Preconceito contra pobres tem viés anticapitalista

Clivagem é entranhada na sociedade Integração social favorece crescimento

 

 

A frase em que o ministro Paulo Guedes lamenta a possibilidade que houve no passado do dólar barato de tantas pessoas, incluindo até empregadas domésticas, viajarem para a Disneylândia, traz alguns significados sobre a sociedade brasileira.

Em 1º lugar, porém, é necessário destacar o que a declaração não significa, em contraponto ao que tanto se comentou depois das palavras do ministro. É razoável a hipótese de que isso não prejudicará as negociações das propostas que ele apresentou ao Congresso Nacional, como a PEC da emergência fiscal.
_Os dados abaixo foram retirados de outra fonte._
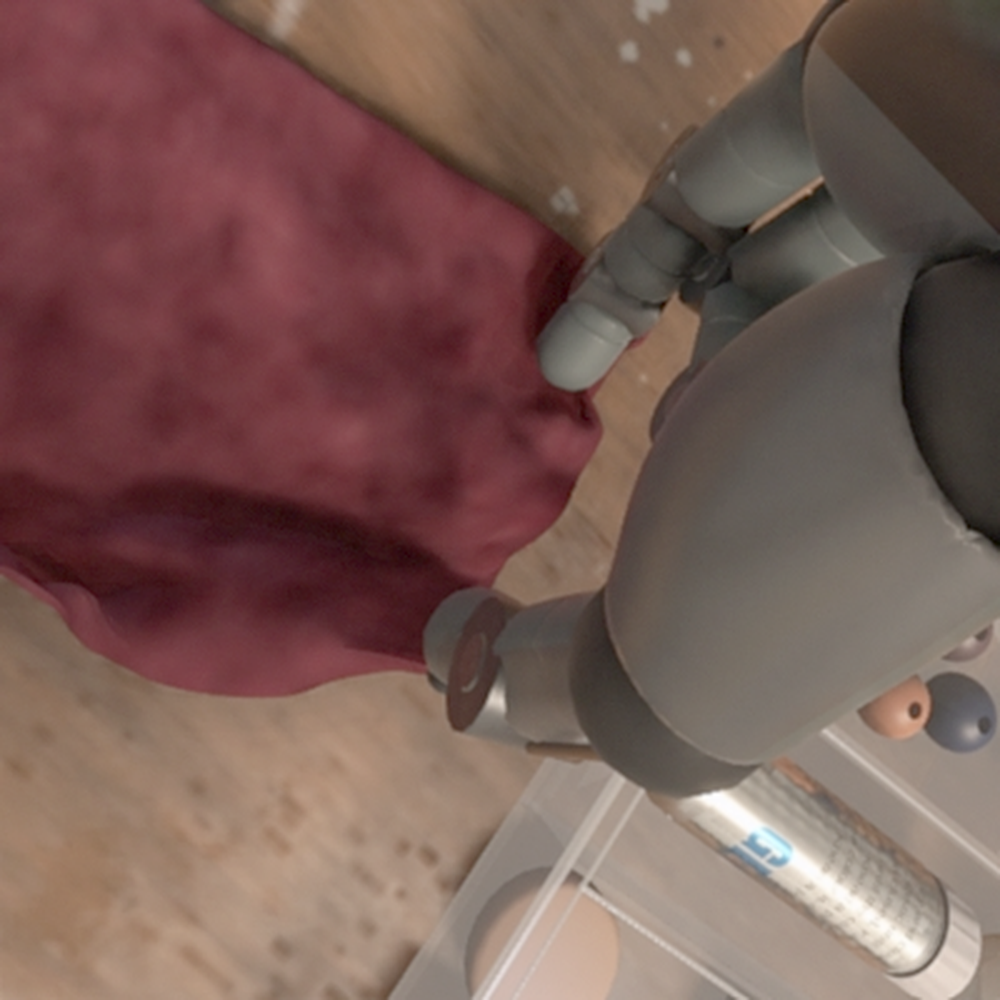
Deputados e senadores tomam decisões de acordo com a avaliação que terão seus eleitores. Incentivos e resistências para apoiar as propostas do governo não mudam com a frase do governo sobre o dólar e as domésticas.

Uma ressalva necessária: outra declaração de Guedes, em que usou o termo “parasitas” para se referir a parte dos funcionários públicos, tem efeito diverso. Repercutiu entre as corporações de servidores, que são fortes e conseguiram com isso arregimentar maior resistência à ideia de uma reforma administrativa. Isso ajudou pouco a empacar a finalização da proposta pelo Executivo.
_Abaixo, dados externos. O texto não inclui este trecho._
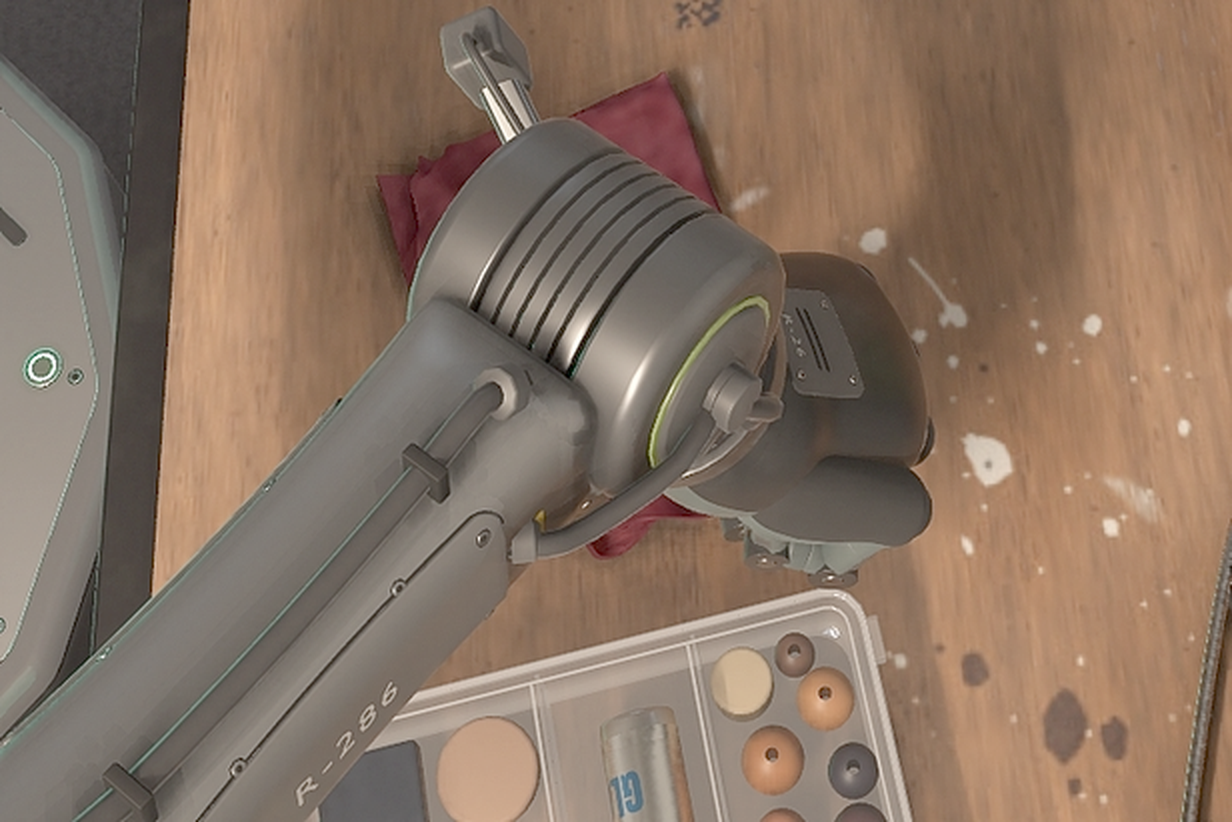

Outra hipótese razoável é que a frase de Guedes não tenha tido repercussão significativa entre os brasileiros de renda mais baixa. Isso só poderia ser aferido de fato por uma pesquisa de opinião. Mas não há notícias de que as pessoas tenham comentado a frase de Guedes nas ruas, no transporte público, nos estádios de futebol.

Aqui cabe também uma ressalva: o fato de não ter repercutido de forma mais ampla na sociedade não significa que não possa a vir a ser usada, por exemplo, na campanha das eleições de 2022. Daí a preocupação de várias pessoas do governo com a frase.
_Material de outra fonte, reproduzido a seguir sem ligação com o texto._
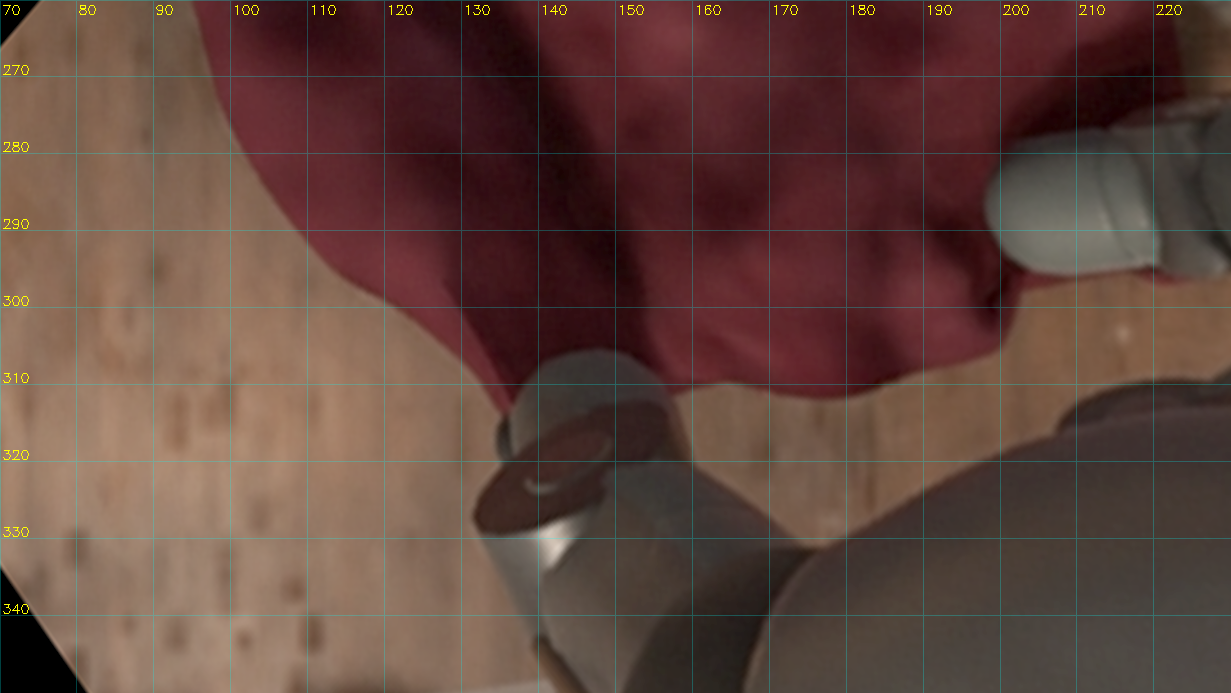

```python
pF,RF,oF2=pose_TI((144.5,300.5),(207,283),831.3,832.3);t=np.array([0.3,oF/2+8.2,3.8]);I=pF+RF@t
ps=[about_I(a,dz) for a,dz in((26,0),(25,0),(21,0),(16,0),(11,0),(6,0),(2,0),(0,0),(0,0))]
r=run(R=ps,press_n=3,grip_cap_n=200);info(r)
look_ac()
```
O maior impacto da frase de Guedes foi entre pessoas dos estratos de renda mais alta, especialmente entre a classe média urbana. E não adianta o ministro negar: a frase denota, sim, desdém aos mais pobres. O preconceito social grassa no país. Inclusive entre algumas das pessoas que criticaram Guedes. É frequente acharmos uma Geni no meio político para expiar as nossas mazelas.

O Brasil foi o país que recebeu o maior fluxo de escravos africanos do século 16 ao 19. Foi o último das Américas a colocá-los em liberdade, em 1888. Tem, até hoje, as marcas disso. A disparidade de renda está entre as piores do planeta. Tudo isso segue entranhado na sociedade brasileira. Quantas pessoas falam reservadamente, ou no mínimo pensam, o que Guedes disse em público.

Pode-se olhar para o preconceito em relação aos pobres sob muitos aspectos, como o da injustiça. O fato é que é também 1 problema econômico. Trata-se de algo essencialmente anticapitalista. Henry Ford decidiu, no começo do século passado, fazer carros para serem vendidos aos próprios operários e a seus familiares. Isso fez as vendas crescerem de forma exponencial. O foco do consumo universal ajudou a fazer dos EUA a maior potência econômica global.

Há muito o que melhorar para que o Brasil consiga alcançar altas taxas de crescimento econômico por longo período, incluindo a melhora da educação e da produtividade. Acabar com a clivagem social não é algo que se deva esperar somente para o dia em que o país alcançar alto nível de desenvolvimento. É uma etapa para chegar lá.